We struggling to find something we liked about the show. Karolina thought maybe the fish tank represented a fourth wall, or dimension, but then decided since the main character was positioned too close to it at points, that “wasn’t it”. Caesi was finding it irritatingly interesting that the main character kept referring to that in “his” opinion, only snobs read English detective stories in the 1930s, so they could stay in their world of other high-class snobs. Grrrr…her much beloved (and deceased) mother loved English detective stories and read many, and although from a higher-class family, she was hardly a snob. This point just didn’t make sense - especially to keep being emphasized over and over and over. It meant nothing to the storyline.

At one point the lover is supposed to be the detective, but incognito…where the audience is really supposed to find out later and be shocked they are one and the same. Except it doesn’t work as the man who plays the role has such a strong unique square jaw line, and distinctive eyes, he can’t pull it off.
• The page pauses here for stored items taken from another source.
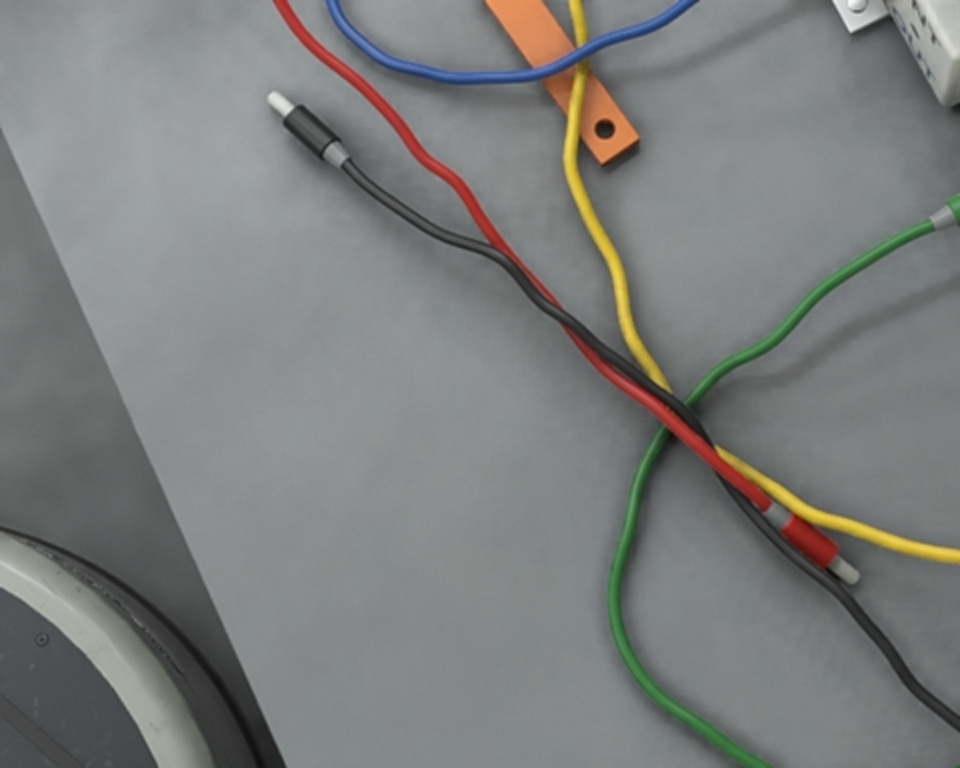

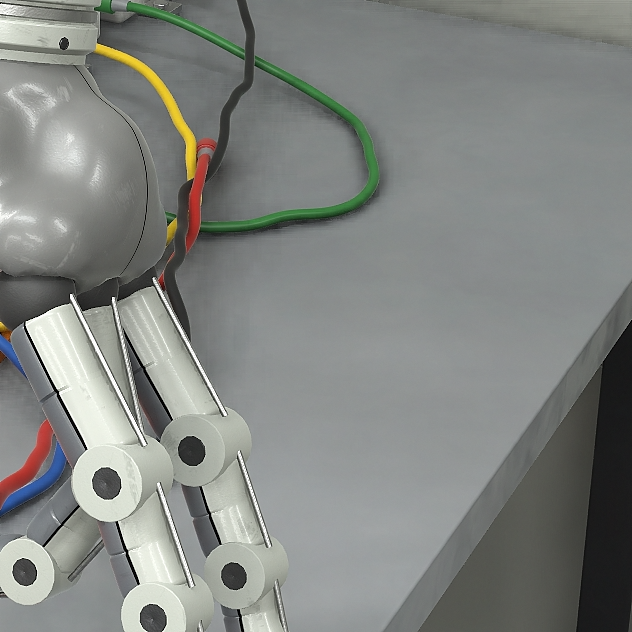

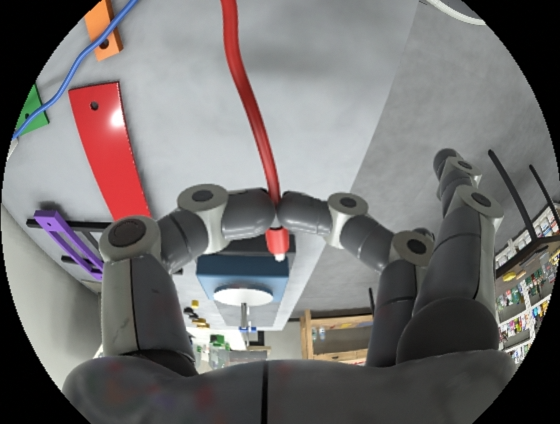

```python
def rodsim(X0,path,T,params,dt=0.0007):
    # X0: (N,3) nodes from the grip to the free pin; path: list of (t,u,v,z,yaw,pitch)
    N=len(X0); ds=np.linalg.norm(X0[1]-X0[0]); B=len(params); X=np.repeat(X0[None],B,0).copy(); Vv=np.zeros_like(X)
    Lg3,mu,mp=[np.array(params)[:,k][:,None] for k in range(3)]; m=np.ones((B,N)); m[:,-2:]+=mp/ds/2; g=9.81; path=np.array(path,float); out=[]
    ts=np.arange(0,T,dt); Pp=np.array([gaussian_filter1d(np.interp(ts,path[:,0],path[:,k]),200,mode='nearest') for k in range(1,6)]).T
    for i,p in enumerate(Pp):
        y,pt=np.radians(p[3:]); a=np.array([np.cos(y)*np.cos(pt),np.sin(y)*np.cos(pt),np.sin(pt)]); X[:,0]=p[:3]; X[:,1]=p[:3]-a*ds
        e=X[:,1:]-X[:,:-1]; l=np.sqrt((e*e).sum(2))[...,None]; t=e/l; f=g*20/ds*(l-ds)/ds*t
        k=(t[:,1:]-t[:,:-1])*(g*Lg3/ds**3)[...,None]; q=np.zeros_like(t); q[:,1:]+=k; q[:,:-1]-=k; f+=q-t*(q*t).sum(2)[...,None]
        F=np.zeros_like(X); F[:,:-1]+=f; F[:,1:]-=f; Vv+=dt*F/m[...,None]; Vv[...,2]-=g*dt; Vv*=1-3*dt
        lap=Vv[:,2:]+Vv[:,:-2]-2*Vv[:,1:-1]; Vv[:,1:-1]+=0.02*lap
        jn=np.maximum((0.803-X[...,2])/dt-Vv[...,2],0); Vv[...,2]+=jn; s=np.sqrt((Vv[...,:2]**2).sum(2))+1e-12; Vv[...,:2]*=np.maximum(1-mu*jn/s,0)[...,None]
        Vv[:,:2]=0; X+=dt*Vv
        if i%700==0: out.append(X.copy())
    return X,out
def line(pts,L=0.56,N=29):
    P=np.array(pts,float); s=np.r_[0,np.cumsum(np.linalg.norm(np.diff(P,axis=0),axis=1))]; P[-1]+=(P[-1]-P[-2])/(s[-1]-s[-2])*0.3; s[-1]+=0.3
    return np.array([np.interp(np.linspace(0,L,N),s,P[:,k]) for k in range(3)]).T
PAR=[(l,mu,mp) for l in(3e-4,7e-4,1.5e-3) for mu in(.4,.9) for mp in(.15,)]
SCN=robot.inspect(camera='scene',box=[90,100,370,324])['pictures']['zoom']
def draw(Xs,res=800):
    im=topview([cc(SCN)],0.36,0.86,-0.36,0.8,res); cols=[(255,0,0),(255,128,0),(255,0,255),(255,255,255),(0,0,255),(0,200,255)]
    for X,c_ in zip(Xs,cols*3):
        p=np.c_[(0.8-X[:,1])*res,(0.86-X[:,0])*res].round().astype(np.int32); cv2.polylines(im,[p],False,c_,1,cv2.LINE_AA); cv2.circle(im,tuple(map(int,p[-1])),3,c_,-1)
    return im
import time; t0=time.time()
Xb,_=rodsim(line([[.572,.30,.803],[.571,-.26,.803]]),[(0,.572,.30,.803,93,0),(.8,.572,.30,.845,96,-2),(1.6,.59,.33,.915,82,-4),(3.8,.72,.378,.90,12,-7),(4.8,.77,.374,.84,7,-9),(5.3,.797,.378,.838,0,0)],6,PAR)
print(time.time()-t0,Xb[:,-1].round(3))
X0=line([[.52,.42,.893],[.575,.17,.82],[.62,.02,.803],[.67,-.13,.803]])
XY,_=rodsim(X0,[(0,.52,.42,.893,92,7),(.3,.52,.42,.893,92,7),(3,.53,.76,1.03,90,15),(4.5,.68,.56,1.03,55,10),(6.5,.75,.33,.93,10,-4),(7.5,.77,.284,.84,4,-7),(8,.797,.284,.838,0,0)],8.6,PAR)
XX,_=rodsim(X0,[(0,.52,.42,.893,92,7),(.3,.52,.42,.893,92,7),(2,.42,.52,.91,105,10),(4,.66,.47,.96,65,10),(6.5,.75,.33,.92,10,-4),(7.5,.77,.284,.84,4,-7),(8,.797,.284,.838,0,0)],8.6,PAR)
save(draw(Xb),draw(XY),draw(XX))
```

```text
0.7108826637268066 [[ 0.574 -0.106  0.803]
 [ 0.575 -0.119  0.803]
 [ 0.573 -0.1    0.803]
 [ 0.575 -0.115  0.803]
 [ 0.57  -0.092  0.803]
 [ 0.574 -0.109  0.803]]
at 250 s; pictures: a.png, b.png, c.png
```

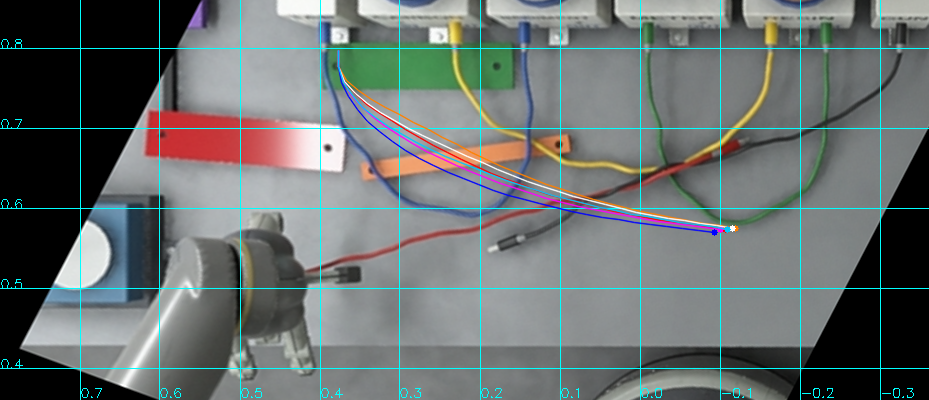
The Sherlock Holmes hat pulled a third of the way down his face is also a dead give away.

For those who don’t like the sound of gun shots there are four in the show.

Recommendation: Wait for the next Gateway show. This one is predictable with a dull script where you don’t care how it ends. The acting is average. To us, a show that stars only two men, when the community has such great talent to showcase, is just a poor script choice to do. It’s also more boring for the audience to have fewer characters on which to focus. Do an hour show, maybe, but leave the two plus hour scripts to more people…or find a more interesting script.

The set is the star. For anyone who loves fish and knows they don’t like temperature changes or to be moved around a lot, it’s hard to think that the fish will be going through both, night after night. Maybe this pales in comparison to the dead bear and elk.